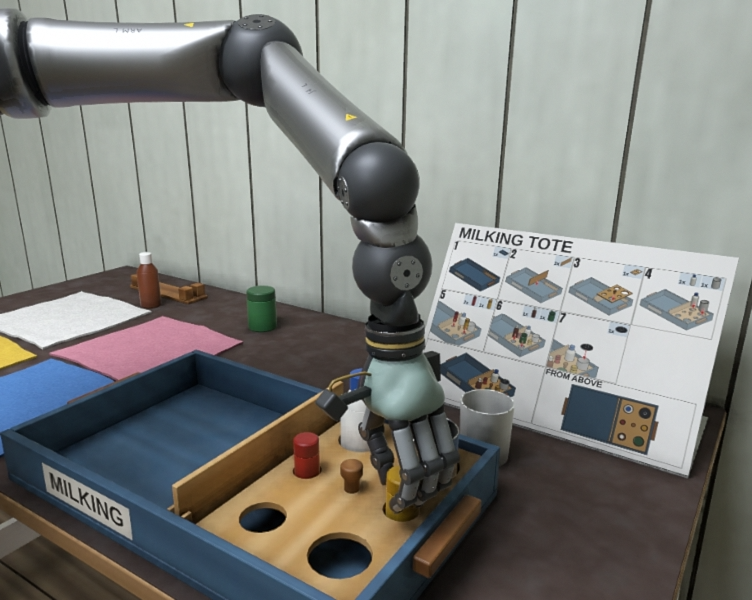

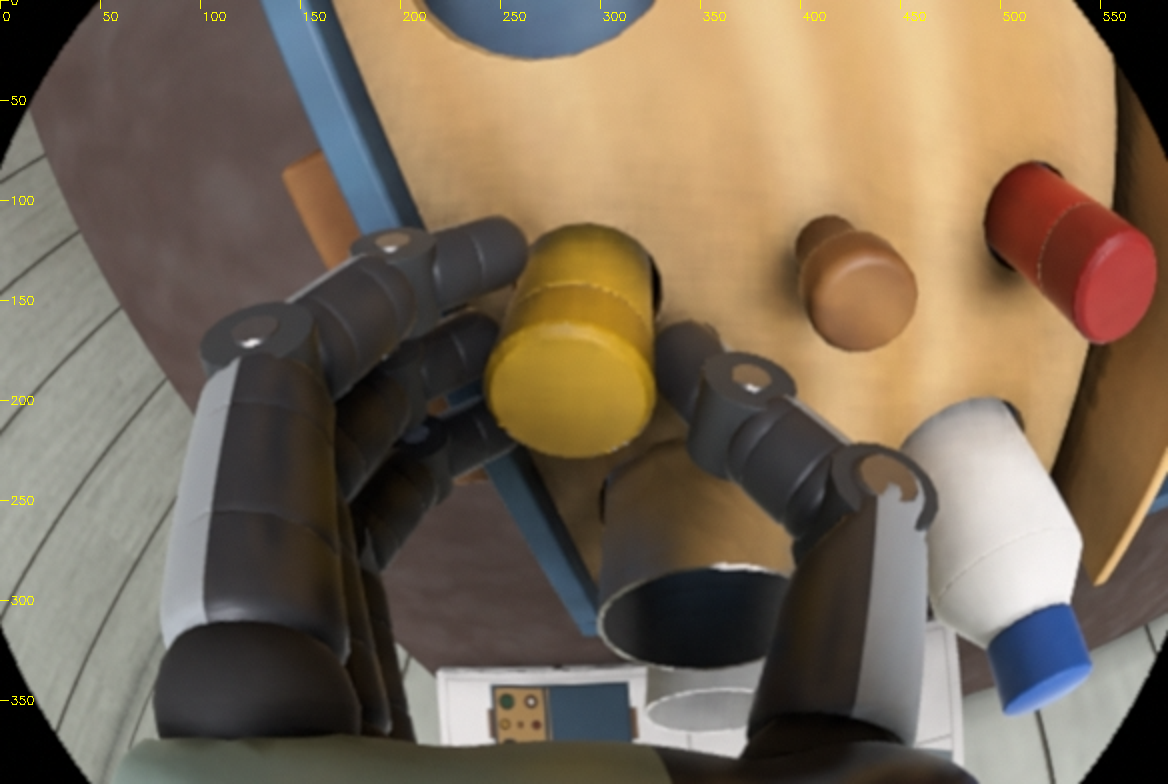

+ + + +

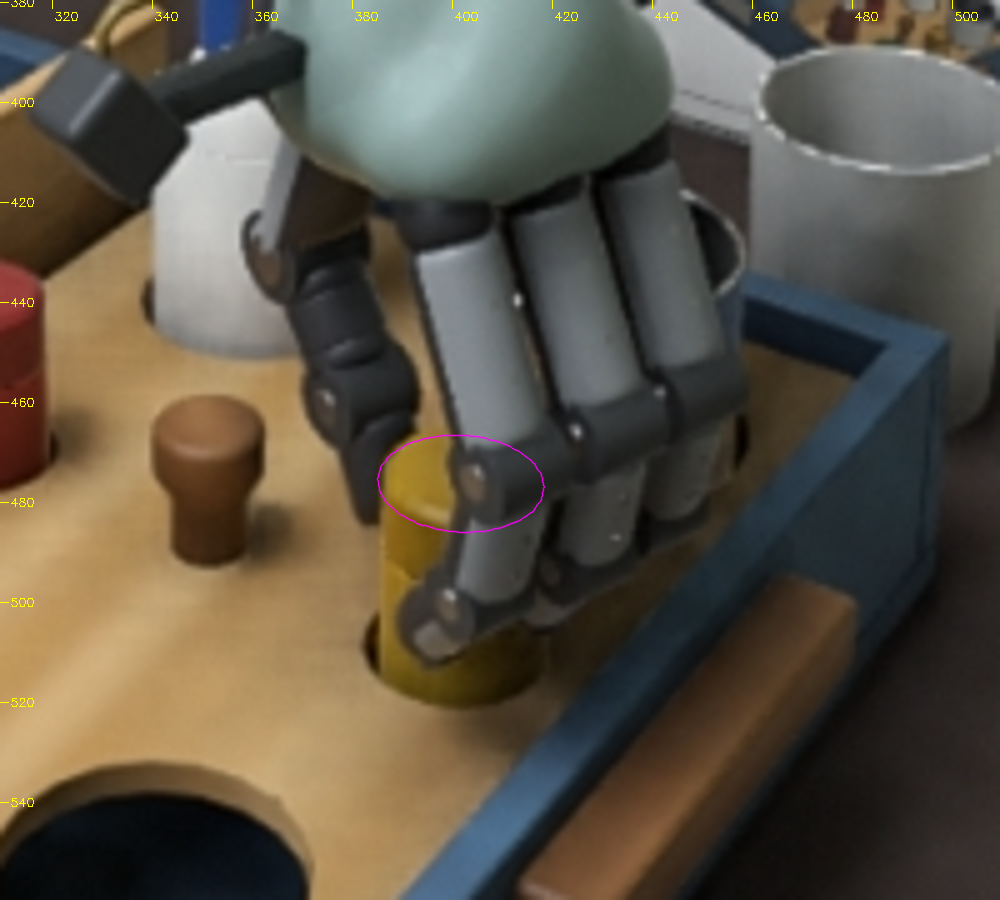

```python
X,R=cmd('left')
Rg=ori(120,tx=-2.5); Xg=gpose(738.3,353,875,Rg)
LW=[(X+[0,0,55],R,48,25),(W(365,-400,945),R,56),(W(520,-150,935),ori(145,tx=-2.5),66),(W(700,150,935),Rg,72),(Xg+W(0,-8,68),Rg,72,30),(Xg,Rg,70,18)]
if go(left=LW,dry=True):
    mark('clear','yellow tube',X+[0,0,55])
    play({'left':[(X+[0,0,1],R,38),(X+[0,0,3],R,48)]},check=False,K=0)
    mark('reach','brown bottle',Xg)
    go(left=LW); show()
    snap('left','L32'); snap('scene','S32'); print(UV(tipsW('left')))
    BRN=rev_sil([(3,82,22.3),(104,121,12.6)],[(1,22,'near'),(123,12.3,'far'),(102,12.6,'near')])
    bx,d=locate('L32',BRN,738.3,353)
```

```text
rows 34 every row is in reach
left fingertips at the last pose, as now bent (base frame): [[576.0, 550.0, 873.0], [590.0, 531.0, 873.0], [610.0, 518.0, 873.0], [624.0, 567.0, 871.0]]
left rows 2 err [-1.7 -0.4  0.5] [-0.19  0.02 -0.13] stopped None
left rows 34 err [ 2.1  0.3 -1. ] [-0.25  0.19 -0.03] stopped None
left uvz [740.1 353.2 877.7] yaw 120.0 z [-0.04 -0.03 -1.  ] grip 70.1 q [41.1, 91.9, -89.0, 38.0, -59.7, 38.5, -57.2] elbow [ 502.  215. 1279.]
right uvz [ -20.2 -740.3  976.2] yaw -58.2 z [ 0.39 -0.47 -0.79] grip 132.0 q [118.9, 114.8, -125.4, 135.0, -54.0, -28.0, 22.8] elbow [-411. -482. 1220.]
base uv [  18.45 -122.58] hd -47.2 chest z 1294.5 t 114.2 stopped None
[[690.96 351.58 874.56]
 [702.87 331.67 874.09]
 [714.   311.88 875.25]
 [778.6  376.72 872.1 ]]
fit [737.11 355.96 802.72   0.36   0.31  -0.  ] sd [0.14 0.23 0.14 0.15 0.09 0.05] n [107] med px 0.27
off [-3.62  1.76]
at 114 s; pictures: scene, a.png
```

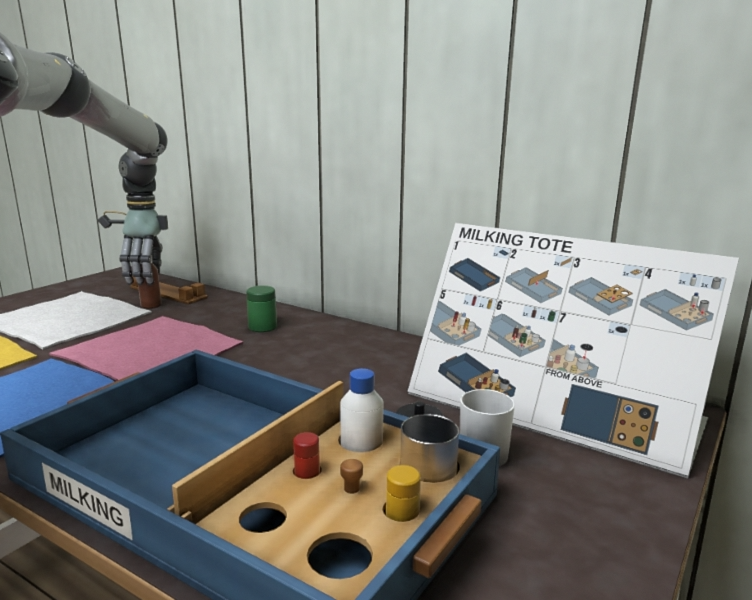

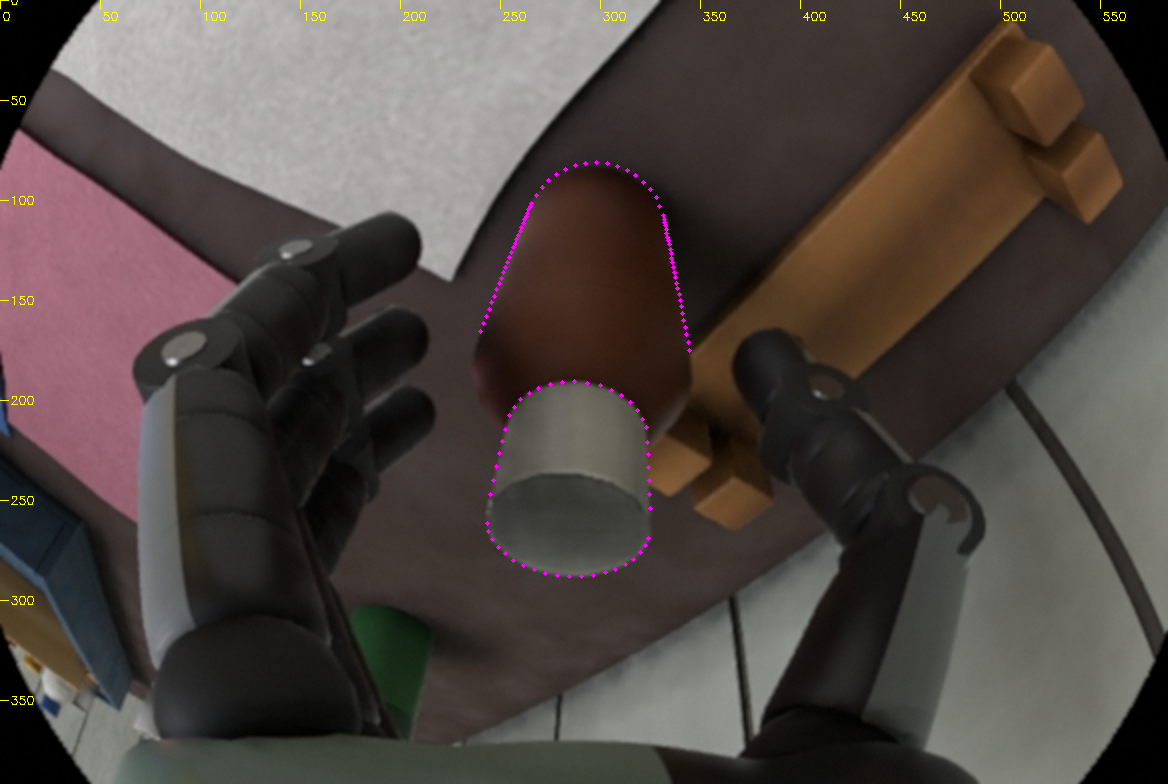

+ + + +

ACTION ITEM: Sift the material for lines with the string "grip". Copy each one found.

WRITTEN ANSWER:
left uvz [740.1 353.2 877.7] yaw 120.0 z [-0.04 -0.03 -1.  ] grip 70.1 q [41.1, 91.9, -89.0, 38.0, -59.7, 38.5, -57.2] elbow [ 502.  215. 1279.]
right uvz [ -20.2 -740.3  976.2] yaw -58.2 z [ 0.39 -0.47 -0.79] grip 132.0 q [118.9, 114.8, -125.4, 135.0, -54.0, -28.0, 22.8] elbow [-411. -482. 1220.]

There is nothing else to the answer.